Вообще говоря, кто про это что знает? Никто, ничего, никогда. И не надо. Должна же ведь быть хоть какая-то тайна!
Последние тридцать семь лет фрау Клейст красила волосы, но бледное и худое лицо под золотыми волосами продолжало оставаться худым, очень бледным лицом, и старость – неловкая – лишь становилась еще неопрятней от яркого золота. Теперь это лицо, освободившись от возраста и ставши того очень хрупкого цвета, который бывает у белых, немного светящихся яблок, вполне гармонировало с ее только что перед самой поездкой на Бальтрум выкрашенными в золото волосами.
Никому из собравшихся попрощаться с фрау Клейст не приходило в голову произнести то, что было вполне очевидным и сразу бросалось в глаза: лицо ее было веселым. Нельзя, разумеется, сказать, что мертвое лицо бывает веселым в том же смысле слова, что и живое лицо, поскольку ни одна из характеристик мертвого человека не приложима к человеку живому, и наоборот.
Лицо фрау Клейст тоже было «веселым» иначе, не так, как при жизни.

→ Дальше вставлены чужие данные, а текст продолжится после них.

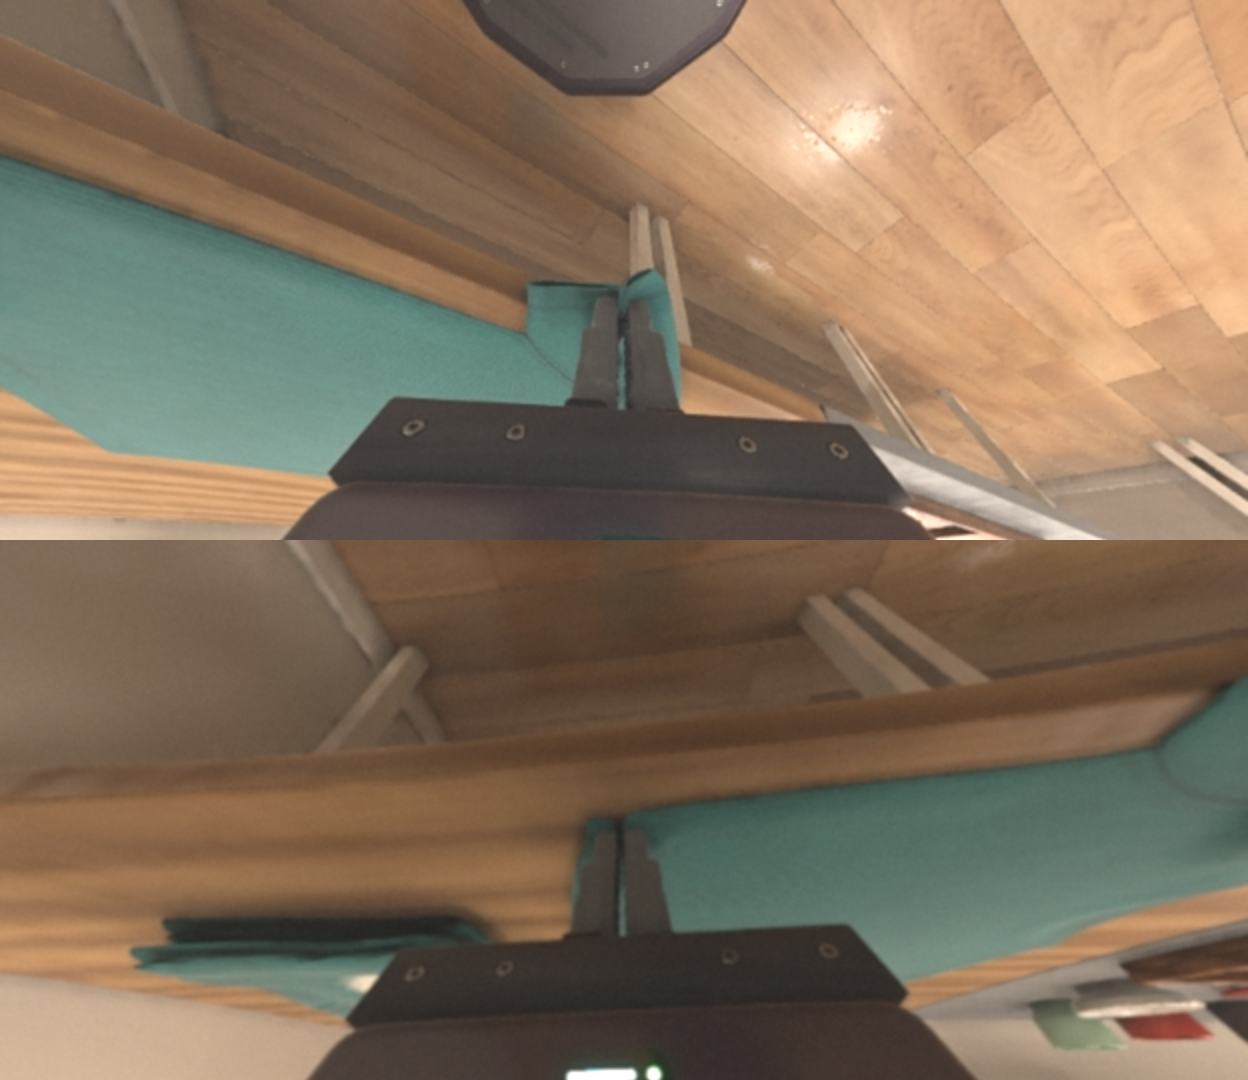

При жизни лицо ее даже в минуты счастья не успокаивалось до конца, еле заметная паутинка ожидания дрожала на нем, как будто того, что давала ей жизнь, всегда как-то недоставало, а жадность к тому, что еще только будет, мешала веселью. Сейчас она лежала спокойно, беззастенчиво, на виду у всех, так, как будто она лежит не в узком ящике светло-желтого, веснушчатого дерева, а на волне густого, молочного воздуха, которая незаметно для всех остальных легонько убаюкивает ее.
Веселость, остановившаяся на ее лице, не относилась к тому, что могло быть понято окружающими. Она относилась к тому, что было открыто одной фрау Клейст, поскольку одна фрау Клейст умерла, а те, кто прощались с ней, были живыми.
Три дня назад, когда затихла боль в затылке и последнее дыхание ее слилось с темнотой рыхло-серого неба, она перешла ту черту, которая есть черта страха. Любой человеческий страх – это, в сущности, страх близкой смерти. И что бы ни говорили себе люди, как бы они ни маскировали его, но он – страх моей, нашей смерти – всегда угнетает и мучает сердце.
Теперь, когда ей ничего не грозило, она наслаждалась свободой от страха, и то, что недавно звалось ее телом – весь легкий и слабый состав ее плоти, все кости, хрящи, сухожилия, вены, – дышало теперь наслаждением покоя.